Quoting Seth Forshee (seth.forshee+lp@xxxxxxxxxxxxx):
> On Wed, Jan 15, 2014 at 06:37:41PM -0000, Serge Hallyn wrote:
> > If it is possible to get to the inode backing the tty at this point
> > then we should be able to do inode_capable(tty_inode(tty),
> > CAP_SYS_ADMIN), which should be safe and adquate right?
> > 
> > But I dont' think we can get inode from tty.  However we can get the
> 
> I'm new to how capabilities are handled with user namespaces, but at a
> glance I think inode_capable() looks sufficient. We can't get the inode
> from the tty but it could easily be passed as an argument the function
> containing that code.

The question actually remains: what do we need privilege toward?  If
user A has file F open, and we are going to steal F from A...  IIUC we
already should have check for permission to access F right?  So now the
question is only whether we can take something from A, or whether A is
more privileged than us.

> > tty->session which is a struct pid*.  So we can check whether we have
> > ns_capable(ns_of_pid(tty->session), CAP_SYS_ADMIN)
> 
> Except that we're not interested in the capabilities of tty->session but

The ns_capable line doesn't check the capabilities of tty->session,
but rather current's capabilities targeted toward the user namespace
which owns tty->session.

> of current since current is the one doing the stealing. So that should
> probably be ns_capable(current_user_ns(), CAP_SYS_ADMIN).
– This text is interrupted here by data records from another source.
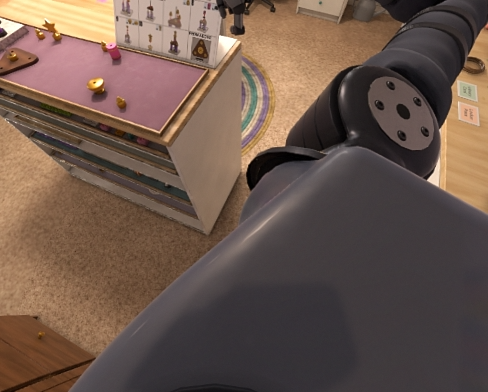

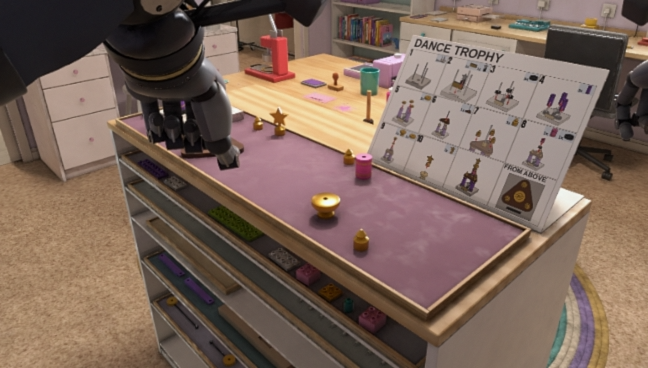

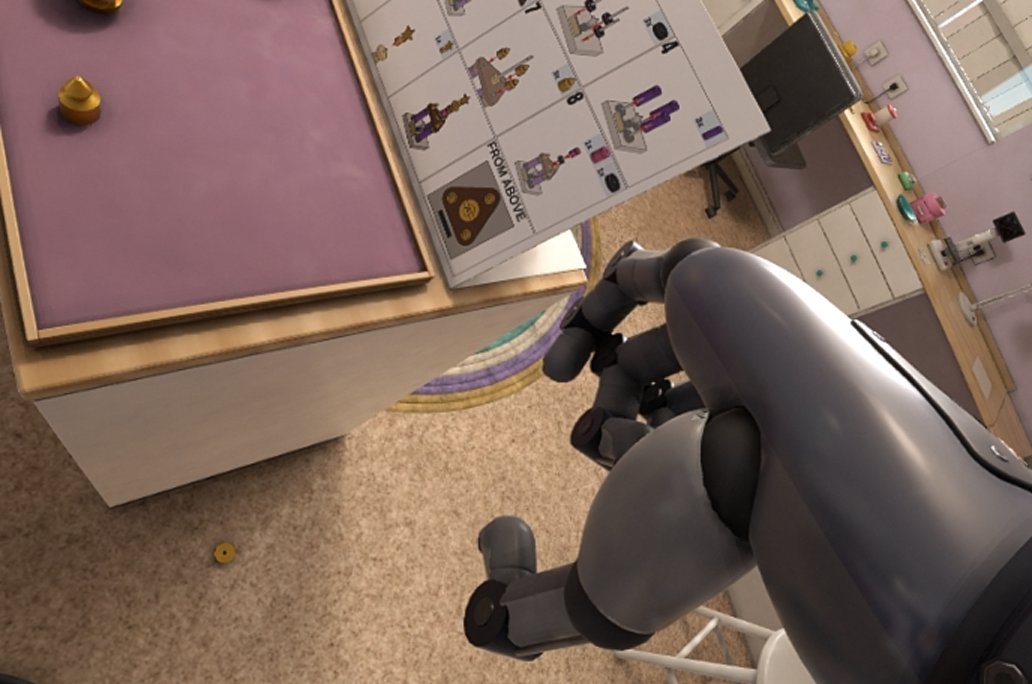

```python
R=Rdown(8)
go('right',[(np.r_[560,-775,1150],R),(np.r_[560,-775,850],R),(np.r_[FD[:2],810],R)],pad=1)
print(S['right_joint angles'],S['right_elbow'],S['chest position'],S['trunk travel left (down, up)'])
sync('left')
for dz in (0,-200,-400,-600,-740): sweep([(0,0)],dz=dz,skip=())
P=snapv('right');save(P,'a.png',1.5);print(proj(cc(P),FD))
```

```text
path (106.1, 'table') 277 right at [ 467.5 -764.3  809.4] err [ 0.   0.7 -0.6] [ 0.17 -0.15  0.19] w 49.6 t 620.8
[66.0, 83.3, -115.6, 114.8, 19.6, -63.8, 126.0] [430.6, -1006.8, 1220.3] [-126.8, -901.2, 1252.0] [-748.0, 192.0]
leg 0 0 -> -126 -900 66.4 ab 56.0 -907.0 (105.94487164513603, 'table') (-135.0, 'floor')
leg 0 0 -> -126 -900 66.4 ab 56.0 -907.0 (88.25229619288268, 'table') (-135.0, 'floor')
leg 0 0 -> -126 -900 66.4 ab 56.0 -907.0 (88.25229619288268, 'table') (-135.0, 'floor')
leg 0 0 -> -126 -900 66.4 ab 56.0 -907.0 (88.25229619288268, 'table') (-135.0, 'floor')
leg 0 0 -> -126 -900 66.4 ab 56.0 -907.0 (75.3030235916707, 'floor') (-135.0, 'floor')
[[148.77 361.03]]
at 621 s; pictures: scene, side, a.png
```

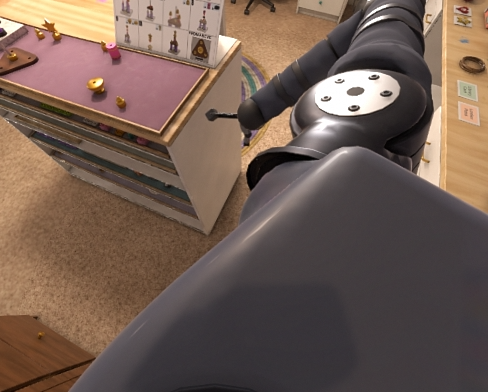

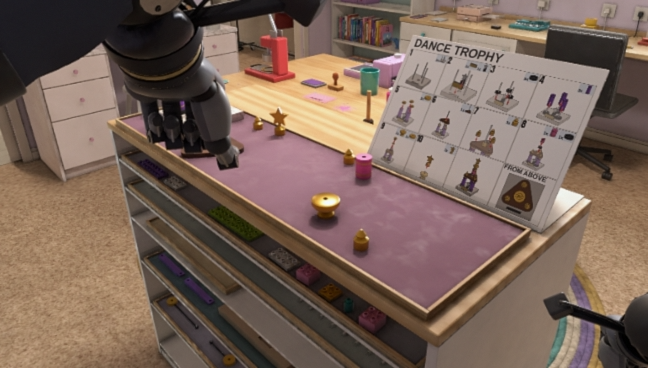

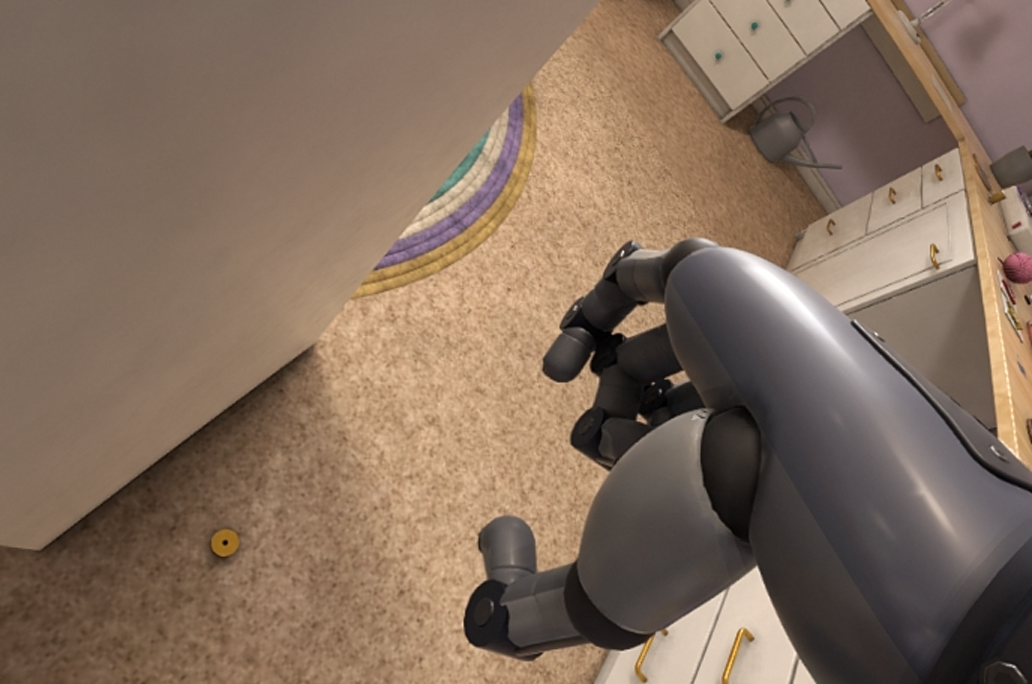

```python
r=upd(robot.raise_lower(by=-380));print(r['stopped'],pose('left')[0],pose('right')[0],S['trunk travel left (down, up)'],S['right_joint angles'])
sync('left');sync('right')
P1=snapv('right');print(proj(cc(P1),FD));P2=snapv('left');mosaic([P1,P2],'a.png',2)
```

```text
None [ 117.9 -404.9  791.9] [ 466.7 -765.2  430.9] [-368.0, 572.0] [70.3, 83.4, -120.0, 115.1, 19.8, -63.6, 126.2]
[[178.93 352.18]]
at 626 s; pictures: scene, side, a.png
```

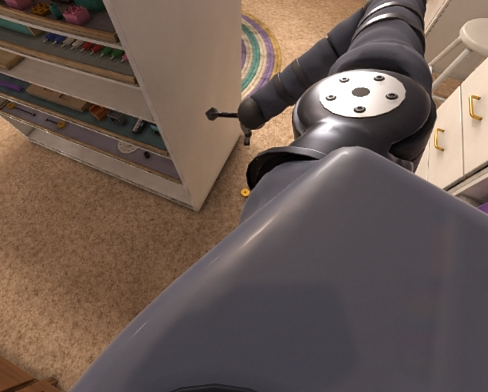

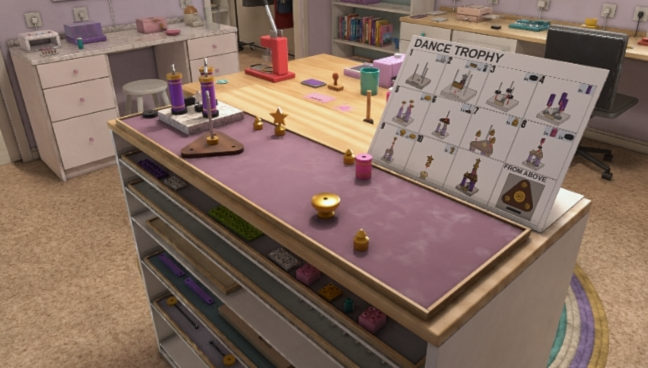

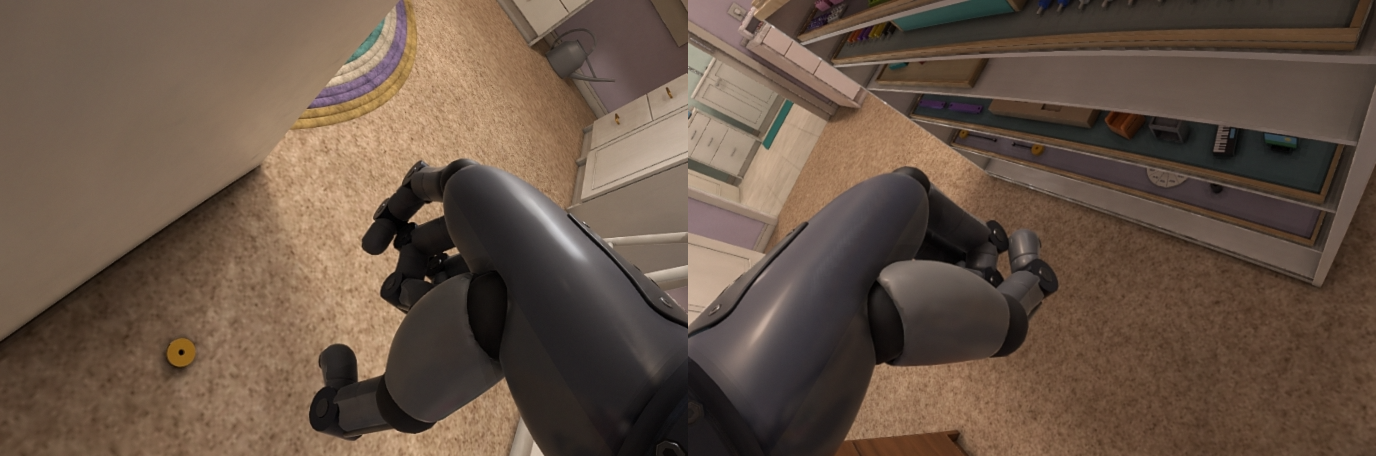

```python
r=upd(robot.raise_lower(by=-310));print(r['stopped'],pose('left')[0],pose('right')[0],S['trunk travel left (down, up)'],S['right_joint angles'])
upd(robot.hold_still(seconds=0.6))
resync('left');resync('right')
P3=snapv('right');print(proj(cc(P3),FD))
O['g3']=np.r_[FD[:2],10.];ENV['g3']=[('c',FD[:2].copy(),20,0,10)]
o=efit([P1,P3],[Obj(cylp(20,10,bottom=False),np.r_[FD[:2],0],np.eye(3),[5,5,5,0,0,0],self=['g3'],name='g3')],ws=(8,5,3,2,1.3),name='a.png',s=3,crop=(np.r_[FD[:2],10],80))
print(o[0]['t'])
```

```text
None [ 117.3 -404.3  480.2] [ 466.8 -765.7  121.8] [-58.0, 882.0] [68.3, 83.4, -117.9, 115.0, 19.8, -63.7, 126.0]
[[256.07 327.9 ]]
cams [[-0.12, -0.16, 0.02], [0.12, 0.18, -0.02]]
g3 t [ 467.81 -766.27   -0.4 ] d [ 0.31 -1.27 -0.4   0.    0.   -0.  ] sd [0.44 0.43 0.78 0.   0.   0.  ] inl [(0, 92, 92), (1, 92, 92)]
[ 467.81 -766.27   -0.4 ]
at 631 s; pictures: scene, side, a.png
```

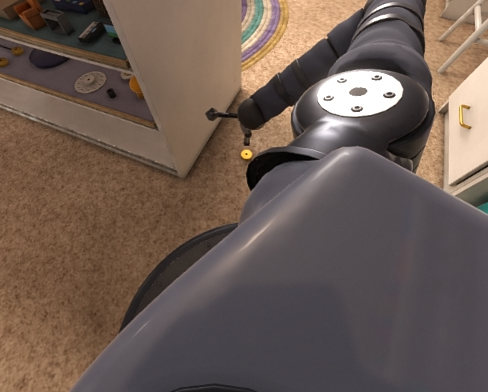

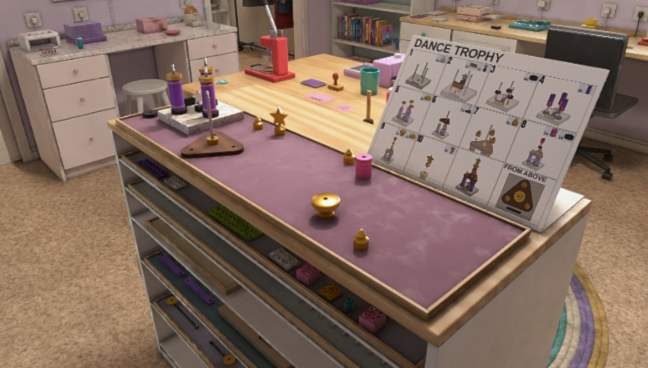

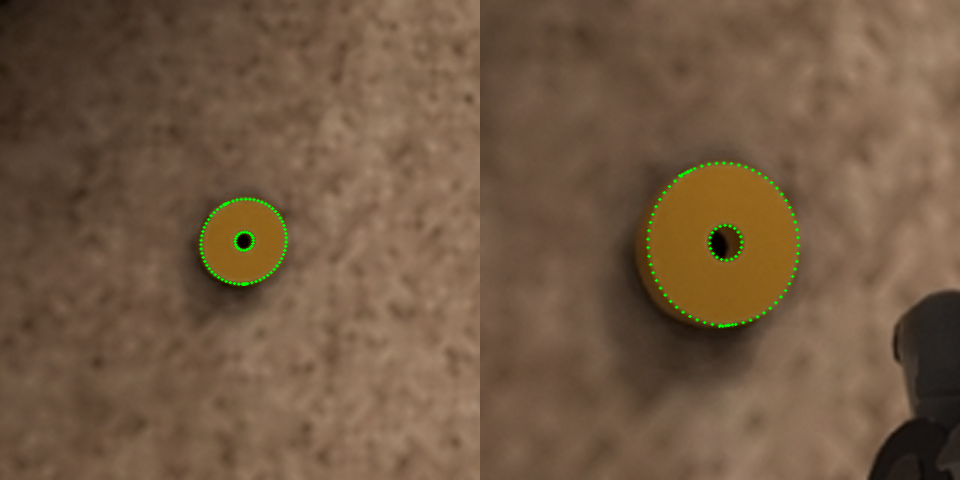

That would check the privilege of current toward his own userns.  Any
unprivileged user can clone(CLONE_NEWUSER) and have that test evaluate
to true.

> I'm thinking though we also need to verify that tty->session is in the
> same namespace, otherwise nothing seems to prevent a lesser priveleged
> namespace from doing mknod and stealing any tty from another namespace,
> which seems like a serious security issue. So something along the lines
> of:
> 
>   if (arg == 1 &&
>       (capable(CAP_SYS_ADMIN) ||
>        (current_user_namespace() == ns_of_pid(tty->session) &&
>         ns_capable(current_user_ns(), CAP_SYS_ADMIN)))) {
>           /* steal tty */
>   }
> 
> Or am I being too paranoid?

That would be the point of doing:

        ns_capable(ns_of_pid(tty->session), CAP_SYS_ADMIN)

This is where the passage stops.